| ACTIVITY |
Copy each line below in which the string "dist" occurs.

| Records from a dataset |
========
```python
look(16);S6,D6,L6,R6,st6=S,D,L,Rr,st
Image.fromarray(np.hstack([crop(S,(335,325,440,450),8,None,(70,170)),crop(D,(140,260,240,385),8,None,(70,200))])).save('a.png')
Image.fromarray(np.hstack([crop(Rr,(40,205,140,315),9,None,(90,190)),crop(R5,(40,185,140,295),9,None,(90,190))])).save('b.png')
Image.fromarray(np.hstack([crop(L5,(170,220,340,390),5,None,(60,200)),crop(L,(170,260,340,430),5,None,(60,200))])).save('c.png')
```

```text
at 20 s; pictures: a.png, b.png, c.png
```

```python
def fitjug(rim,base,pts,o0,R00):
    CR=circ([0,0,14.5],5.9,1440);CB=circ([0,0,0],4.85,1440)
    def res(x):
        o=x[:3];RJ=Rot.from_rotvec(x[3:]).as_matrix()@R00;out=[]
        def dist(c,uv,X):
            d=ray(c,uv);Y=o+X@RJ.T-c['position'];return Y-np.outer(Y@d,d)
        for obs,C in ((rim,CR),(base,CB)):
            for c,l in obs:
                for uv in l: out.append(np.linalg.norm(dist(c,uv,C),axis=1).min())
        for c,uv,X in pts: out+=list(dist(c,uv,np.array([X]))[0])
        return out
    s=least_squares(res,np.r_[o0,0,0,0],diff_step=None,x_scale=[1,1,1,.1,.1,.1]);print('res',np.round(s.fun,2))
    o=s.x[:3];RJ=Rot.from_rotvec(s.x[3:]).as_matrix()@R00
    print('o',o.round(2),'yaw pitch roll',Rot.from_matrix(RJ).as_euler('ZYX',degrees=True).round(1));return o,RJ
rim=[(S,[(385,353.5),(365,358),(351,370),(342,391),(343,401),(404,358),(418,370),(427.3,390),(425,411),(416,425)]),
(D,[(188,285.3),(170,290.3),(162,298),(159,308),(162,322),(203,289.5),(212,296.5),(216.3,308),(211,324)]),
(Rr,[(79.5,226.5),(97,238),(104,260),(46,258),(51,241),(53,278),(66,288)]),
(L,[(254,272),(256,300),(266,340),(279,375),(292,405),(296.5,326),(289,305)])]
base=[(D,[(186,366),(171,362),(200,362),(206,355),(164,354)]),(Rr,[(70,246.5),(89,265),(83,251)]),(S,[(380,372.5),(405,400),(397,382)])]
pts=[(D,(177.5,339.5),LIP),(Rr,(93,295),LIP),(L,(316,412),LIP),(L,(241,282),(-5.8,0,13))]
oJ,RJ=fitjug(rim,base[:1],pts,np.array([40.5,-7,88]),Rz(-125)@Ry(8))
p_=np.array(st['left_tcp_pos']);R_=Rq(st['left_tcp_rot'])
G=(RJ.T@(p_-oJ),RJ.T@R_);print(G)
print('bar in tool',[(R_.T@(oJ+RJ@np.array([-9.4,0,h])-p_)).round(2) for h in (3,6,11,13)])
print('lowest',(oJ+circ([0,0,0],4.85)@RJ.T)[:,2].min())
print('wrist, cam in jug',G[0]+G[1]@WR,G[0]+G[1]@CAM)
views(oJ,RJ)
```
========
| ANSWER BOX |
        def dist(c,uv,X):
                for uv in l: out.append(np.linalg.norm(dist(c,uv,C),axis=1).min())
        for c,uv,X in pts: out+=list(dist(c,uv,np.array([X]))[0])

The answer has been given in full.